Le plus important est que les spectateurs qui aiment et suivent ce vidéaste (comme les autres) fassent preuve d’esprit critique et prennent l’habitude de demander des sources avant de faire confiance à une affirmation, même quand elle va dans le sens de ce qu’ils croient être vrai.
Si vous pensez qu’il faut éviter de croire des choses fausses juste parce qu’on a envie de les croire, partagez cet article partout où la vidéo analysée sera partagée.
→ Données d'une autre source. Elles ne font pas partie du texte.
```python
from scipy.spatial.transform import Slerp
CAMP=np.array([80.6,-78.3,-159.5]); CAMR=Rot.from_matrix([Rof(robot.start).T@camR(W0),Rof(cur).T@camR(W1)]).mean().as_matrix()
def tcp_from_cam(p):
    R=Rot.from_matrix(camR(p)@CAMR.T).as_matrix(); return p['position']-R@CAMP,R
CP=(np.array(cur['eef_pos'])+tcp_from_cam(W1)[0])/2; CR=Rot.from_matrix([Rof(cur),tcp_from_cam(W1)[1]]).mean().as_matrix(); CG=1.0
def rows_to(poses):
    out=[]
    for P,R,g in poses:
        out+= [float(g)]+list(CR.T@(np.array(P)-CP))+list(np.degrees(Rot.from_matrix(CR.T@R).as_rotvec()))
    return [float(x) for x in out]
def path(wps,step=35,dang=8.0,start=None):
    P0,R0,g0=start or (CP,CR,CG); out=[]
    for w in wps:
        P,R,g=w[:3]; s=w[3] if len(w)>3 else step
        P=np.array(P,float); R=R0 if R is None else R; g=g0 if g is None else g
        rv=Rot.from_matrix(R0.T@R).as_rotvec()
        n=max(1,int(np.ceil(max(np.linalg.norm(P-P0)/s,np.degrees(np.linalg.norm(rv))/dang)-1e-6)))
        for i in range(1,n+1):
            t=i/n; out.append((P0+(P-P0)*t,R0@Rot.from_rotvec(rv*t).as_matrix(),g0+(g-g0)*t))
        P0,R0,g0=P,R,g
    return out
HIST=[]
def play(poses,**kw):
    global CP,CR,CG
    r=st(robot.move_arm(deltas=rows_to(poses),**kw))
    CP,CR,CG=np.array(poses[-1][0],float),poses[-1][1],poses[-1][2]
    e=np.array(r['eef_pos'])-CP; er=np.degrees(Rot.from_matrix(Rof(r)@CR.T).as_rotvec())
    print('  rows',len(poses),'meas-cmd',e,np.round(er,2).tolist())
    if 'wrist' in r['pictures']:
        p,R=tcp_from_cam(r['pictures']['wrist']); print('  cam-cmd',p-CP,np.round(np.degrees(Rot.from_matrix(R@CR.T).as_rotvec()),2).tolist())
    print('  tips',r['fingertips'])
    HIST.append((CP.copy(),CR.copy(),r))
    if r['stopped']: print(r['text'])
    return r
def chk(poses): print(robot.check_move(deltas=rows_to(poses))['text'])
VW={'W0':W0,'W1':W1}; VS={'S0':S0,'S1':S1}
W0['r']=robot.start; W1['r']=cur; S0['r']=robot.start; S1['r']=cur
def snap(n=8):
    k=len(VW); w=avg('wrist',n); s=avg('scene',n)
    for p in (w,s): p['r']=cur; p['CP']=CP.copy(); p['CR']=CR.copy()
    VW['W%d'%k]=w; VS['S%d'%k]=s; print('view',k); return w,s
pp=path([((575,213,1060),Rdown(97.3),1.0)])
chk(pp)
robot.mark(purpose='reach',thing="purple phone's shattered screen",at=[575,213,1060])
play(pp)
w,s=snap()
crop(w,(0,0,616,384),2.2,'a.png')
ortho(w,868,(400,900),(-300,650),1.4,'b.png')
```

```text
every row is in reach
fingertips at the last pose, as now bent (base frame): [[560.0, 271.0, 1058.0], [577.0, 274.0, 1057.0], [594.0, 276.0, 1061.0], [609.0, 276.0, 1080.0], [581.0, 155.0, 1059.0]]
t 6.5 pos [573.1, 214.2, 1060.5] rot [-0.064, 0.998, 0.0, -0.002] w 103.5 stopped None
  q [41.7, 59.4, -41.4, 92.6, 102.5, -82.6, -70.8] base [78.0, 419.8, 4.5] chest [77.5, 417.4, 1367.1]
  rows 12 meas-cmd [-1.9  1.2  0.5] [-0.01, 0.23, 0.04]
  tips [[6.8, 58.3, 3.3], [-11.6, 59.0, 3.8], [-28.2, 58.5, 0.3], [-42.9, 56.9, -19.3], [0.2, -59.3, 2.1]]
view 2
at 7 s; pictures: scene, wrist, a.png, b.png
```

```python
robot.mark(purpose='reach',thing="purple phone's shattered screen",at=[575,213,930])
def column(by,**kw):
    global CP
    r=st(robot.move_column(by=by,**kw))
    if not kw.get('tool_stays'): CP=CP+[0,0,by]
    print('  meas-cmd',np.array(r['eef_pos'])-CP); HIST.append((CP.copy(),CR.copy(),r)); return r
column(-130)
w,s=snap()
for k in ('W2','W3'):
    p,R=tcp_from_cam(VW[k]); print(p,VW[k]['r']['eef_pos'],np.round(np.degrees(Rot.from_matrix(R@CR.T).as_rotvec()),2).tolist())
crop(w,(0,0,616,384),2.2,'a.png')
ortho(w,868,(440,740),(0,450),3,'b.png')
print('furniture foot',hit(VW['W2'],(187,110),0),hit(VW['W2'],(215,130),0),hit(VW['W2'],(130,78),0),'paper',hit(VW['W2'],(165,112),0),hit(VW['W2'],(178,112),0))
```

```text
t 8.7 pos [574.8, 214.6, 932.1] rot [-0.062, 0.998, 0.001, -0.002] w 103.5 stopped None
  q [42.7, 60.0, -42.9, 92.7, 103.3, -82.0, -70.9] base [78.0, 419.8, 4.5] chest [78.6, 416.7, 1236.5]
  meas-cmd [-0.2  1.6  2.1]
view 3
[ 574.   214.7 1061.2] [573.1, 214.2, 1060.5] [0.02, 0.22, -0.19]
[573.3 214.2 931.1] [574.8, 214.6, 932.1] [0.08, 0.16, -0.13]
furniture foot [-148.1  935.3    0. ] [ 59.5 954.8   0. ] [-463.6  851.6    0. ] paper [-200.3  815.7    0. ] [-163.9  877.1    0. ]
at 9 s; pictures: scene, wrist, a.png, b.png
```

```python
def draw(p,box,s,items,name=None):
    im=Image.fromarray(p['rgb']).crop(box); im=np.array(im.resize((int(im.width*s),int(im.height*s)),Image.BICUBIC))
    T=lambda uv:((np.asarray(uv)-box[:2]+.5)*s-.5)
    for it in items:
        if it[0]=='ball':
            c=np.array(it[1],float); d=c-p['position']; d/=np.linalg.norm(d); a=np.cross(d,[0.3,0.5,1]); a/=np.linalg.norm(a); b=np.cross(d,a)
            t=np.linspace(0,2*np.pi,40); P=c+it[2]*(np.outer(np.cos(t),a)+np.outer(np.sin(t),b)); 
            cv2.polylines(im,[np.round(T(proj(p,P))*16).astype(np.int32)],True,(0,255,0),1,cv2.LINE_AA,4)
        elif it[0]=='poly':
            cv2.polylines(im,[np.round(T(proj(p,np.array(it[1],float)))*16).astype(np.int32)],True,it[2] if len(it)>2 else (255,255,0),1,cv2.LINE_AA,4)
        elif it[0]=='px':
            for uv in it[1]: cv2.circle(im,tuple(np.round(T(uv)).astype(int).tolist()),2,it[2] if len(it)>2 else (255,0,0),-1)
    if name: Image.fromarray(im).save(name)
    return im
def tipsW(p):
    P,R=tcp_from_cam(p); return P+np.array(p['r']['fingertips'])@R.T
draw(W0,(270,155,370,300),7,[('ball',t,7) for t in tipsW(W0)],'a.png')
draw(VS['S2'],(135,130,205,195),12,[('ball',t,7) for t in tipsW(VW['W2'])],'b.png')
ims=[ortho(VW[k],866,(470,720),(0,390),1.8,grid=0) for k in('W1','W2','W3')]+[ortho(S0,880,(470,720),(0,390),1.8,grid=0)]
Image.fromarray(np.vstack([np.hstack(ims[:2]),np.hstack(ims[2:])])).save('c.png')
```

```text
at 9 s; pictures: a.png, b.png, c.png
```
C’est un passage de relais, sans votre participation active d’internautes citoyens, une telle analyse restera lettre morte
« Tout est bruit pour qui a peur. » Sophocle
Edit.
En octobre 2017, Nicolas Meyrieux récidive avec une vidéo sur les semences très criticable.
NOTE
[1] (On notera DJA la Dose Journalière Admissible ; MRL la Maximal Residue Limit, c’est-à-dire la quantité maximale de résidus autorisés pour chaque pesticide dans chaque produit de consommation ; NOAEL la « No Observable Adverse Effect Limit », c’est à dire la consommation quotidienne maximale de produit jusqu’à laquelle on observe pas d’effet sur les cobayes en laboratoire.)
La DJA du glyphosate fixée par l’EFSA est de 0,5 mg/kg/j (précédemment 0,3 mg/kg/j). Elle est calculée à partir des NOAEL obtenues par expériences, avec un facteur d’incertitude de 100. (Autrement dit, la pire NOAEL trouvée est divisée par 100 pour absorber les éventuelles différences entre humains et cobayes.)
Un calcul des expositions de la population européenne a été opéré sur la base des différents modèles de diètes (adultes et enfants). En supposant que tout produit consommé contient des résidus de glyphosate à la MRL, le pire régime est britannique et atteint 80,1% de la DJA (soit 0,4 mg/kg/j). Et encore ! Le calcul précédent repose sur des hypothèses aberrantes : tout produit récolté contient une quantité de glyphosate résiduel à la MRL, et ce taux de glyphosate n’est pas affecté par la transformation des produits. En prenant les résidus moyens trouvés par l’EFSA au lieu des MRL, et en prenant en compte l’impact de la transformation des produits, le pire cas est irlandais, avec 2,1 % de la DJA (soit 0,01 mg/kg/j).
Bunker D a calculé les quantité de glyphosate consommées à partir des résidus dans les urines mesurés par Générations Futures. Dans le pire cas, on est à 0,58 μg/j/kg ; en moyenne : 0,25 μg/j/kg. L’étude allemande URINALE, sur 2000 cobayes (et non 50 pour Générations Futures), trouvait au pire 4 μg/L de glyphosate dans les urines (contre 2,89 μg/L chez Générations Futures). De là, on obtient une consommation à, au plus, 0,8 μg/j/kg.
Dans ce pire cas, on est à 0,16% de la DJA.
Ces mêmes calculs sont appliqués dans une publication qui à tout un tas d’études. La pire concentration dans l’urine pour un consommateur, 18,8 μg/L, donne 3,76 μg/j/kg, soit toujours < 1% DJA.